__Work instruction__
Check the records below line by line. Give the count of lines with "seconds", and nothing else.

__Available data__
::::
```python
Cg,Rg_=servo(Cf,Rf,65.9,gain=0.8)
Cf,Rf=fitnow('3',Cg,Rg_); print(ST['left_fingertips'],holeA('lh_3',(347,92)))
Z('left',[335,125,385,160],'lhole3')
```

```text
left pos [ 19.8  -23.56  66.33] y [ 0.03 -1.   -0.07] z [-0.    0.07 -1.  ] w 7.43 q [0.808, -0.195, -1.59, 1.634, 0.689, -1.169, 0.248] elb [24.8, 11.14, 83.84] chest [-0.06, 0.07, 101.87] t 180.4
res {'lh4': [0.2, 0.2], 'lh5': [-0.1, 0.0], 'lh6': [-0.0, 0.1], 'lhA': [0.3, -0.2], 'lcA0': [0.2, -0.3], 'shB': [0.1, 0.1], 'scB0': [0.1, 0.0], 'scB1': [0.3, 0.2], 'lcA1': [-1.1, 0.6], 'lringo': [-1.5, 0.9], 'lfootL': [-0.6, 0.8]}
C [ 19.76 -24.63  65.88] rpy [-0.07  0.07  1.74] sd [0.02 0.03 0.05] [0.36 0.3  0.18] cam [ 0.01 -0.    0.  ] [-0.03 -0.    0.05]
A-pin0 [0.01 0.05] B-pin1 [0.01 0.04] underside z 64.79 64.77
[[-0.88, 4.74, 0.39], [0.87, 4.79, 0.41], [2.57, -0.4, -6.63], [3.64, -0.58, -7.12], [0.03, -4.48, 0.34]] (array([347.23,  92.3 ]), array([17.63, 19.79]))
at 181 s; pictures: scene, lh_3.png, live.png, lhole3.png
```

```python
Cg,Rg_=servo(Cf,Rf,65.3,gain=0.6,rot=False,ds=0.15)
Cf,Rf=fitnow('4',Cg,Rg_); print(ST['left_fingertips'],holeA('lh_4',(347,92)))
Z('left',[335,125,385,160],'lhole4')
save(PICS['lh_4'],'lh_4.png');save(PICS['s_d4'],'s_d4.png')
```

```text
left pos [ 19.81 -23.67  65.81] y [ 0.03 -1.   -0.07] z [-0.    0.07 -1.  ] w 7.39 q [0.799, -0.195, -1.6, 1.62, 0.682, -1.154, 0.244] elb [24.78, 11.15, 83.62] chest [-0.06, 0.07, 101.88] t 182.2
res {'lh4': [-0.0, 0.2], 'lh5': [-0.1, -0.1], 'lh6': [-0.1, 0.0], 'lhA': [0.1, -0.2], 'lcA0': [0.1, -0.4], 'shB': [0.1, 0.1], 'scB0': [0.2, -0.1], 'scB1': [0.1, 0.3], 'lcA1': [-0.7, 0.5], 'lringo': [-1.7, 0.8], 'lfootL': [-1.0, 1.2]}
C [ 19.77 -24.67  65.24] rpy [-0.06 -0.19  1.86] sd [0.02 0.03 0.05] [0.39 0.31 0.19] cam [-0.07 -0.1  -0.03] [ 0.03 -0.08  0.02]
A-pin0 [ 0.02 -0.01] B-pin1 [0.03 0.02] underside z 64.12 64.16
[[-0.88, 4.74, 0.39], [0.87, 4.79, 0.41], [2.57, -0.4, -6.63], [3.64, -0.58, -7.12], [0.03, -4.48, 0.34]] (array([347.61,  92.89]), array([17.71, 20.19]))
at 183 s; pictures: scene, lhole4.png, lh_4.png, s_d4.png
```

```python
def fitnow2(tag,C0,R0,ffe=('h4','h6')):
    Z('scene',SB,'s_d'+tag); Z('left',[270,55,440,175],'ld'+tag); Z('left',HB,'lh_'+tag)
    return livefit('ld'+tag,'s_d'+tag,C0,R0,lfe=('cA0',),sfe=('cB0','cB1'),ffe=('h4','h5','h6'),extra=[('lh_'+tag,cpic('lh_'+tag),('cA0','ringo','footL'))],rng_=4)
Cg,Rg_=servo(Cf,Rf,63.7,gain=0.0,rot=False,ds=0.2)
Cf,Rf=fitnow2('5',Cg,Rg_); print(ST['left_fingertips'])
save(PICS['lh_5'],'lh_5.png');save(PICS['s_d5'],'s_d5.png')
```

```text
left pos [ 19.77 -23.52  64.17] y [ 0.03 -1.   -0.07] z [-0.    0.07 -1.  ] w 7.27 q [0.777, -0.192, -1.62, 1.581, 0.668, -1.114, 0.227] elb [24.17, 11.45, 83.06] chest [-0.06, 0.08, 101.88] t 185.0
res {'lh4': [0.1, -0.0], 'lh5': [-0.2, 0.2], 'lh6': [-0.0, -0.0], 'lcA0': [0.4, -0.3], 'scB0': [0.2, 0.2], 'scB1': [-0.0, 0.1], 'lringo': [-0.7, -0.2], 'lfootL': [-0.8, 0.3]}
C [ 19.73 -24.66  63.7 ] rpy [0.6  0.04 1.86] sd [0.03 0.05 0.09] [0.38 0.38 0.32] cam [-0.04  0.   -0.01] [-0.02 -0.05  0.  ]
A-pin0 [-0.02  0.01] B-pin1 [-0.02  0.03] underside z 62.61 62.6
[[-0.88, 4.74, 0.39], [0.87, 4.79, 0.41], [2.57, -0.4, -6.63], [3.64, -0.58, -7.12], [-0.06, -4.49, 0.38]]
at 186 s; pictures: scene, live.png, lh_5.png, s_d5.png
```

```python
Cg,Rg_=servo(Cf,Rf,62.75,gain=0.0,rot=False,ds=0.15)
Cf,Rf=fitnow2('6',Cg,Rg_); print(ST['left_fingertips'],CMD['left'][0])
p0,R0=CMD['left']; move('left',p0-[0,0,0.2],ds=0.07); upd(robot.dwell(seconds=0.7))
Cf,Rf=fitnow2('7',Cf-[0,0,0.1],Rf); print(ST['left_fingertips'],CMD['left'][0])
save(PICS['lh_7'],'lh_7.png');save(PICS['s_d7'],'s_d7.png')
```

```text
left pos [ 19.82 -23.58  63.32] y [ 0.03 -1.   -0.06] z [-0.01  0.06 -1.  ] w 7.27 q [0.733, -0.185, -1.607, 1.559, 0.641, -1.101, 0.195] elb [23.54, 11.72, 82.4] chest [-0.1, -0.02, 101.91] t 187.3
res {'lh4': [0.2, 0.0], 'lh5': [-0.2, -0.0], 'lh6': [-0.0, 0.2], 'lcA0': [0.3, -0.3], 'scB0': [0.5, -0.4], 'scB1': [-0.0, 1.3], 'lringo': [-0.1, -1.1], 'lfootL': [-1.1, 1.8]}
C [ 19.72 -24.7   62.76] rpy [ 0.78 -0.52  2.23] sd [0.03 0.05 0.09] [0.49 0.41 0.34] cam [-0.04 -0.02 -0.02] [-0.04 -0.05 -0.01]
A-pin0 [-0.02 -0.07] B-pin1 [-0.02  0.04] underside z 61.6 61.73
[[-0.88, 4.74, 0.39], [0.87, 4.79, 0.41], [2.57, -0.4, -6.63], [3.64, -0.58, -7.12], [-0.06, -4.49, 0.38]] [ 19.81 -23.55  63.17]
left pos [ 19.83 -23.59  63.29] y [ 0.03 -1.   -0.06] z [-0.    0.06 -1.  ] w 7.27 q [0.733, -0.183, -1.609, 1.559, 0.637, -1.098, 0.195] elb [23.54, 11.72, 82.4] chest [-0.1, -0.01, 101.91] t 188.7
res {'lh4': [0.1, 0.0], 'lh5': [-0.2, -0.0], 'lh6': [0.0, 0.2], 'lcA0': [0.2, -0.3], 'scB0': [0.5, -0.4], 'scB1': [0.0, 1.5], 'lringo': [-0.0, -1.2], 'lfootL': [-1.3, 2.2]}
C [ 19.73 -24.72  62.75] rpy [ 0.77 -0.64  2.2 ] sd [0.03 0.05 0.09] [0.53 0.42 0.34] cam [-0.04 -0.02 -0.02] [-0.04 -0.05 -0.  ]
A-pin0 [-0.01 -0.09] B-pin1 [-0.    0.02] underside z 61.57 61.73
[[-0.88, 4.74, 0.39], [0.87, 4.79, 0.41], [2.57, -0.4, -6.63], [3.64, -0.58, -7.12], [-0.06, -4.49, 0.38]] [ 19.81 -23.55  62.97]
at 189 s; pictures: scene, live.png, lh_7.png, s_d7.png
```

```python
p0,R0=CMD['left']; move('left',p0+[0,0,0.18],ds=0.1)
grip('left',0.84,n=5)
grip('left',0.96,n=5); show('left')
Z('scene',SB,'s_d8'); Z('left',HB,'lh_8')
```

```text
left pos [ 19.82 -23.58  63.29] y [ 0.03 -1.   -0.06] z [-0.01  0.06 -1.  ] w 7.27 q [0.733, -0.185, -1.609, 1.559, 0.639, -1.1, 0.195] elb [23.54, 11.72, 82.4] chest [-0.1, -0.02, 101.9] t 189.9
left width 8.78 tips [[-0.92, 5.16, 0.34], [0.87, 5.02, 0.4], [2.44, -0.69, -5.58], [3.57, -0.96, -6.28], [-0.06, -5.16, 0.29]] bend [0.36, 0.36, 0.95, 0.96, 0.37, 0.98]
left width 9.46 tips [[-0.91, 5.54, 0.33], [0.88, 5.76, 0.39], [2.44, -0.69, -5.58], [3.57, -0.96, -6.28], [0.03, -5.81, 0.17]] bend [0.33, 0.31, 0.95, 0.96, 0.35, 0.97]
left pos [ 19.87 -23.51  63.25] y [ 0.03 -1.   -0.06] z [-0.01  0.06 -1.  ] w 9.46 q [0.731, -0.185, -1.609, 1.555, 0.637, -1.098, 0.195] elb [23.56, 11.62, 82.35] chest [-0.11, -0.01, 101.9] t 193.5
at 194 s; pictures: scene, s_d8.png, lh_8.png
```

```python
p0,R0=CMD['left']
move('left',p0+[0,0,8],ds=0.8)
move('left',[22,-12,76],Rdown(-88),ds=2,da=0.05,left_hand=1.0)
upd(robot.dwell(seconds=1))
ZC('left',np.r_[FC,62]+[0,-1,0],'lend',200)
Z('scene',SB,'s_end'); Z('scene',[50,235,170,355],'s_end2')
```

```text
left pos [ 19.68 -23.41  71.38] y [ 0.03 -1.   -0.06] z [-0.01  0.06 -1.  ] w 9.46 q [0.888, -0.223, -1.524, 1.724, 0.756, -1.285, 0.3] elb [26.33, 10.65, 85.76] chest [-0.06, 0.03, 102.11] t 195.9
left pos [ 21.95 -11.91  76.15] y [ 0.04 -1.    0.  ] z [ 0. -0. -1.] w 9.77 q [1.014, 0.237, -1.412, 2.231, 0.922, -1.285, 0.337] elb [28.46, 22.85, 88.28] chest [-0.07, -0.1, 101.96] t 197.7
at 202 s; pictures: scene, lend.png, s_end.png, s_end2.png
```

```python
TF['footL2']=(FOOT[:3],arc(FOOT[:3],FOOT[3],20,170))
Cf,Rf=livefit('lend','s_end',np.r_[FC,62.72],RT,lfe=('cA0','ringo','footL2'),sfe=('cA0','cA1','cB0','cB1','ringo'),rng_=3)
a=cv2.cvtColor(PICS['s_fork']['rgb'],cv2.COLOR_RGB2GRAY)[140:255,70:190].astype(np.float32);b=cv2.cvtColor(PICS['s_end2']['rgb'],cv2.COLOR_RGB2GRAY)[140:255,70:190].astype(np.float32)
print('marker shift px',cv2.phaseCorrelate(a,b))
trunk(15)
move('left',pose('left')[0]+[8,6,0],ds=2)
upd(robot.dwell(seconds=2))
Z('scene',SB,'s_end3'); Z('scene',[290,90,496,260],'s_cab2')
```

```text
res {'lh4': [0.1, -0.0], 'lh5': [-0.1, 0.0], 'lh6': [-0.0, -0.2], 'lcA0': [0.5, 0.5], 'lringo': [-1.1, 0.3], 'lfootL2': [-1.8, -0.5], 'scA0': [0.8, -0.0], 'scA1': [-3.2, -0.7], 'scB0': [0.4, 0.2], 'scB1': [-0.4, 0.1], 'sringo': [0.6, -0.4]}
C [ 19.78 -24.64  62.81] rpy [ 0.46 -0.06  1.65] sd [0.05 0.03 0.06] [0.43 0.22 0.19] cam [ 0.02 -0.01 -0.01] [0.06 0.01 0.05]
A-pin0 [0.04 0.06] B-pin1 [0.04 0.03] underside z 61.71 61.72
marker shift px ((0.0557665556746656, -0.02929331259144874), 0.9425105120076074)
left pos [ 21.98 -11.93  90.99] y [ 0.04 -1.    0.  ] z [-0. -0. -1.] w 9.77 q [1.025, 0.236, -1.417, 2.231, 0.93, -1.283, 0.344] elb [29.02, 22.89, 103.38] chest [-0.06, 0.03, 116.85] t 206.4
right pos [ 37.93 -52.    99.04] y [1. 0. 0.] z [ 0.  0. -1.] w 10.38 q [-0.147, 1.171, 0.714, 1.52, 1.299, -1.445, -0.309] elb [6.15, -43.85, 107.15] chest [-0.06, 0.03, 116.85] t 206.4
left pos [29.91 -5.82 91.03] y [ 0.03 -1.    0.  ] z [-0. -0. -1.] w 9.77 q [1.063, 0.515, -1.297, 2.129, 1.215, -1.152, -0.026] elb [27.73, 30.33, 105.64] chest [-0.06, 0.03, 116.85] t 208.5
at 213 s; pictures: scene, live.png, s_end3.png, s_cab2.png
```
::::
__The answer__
3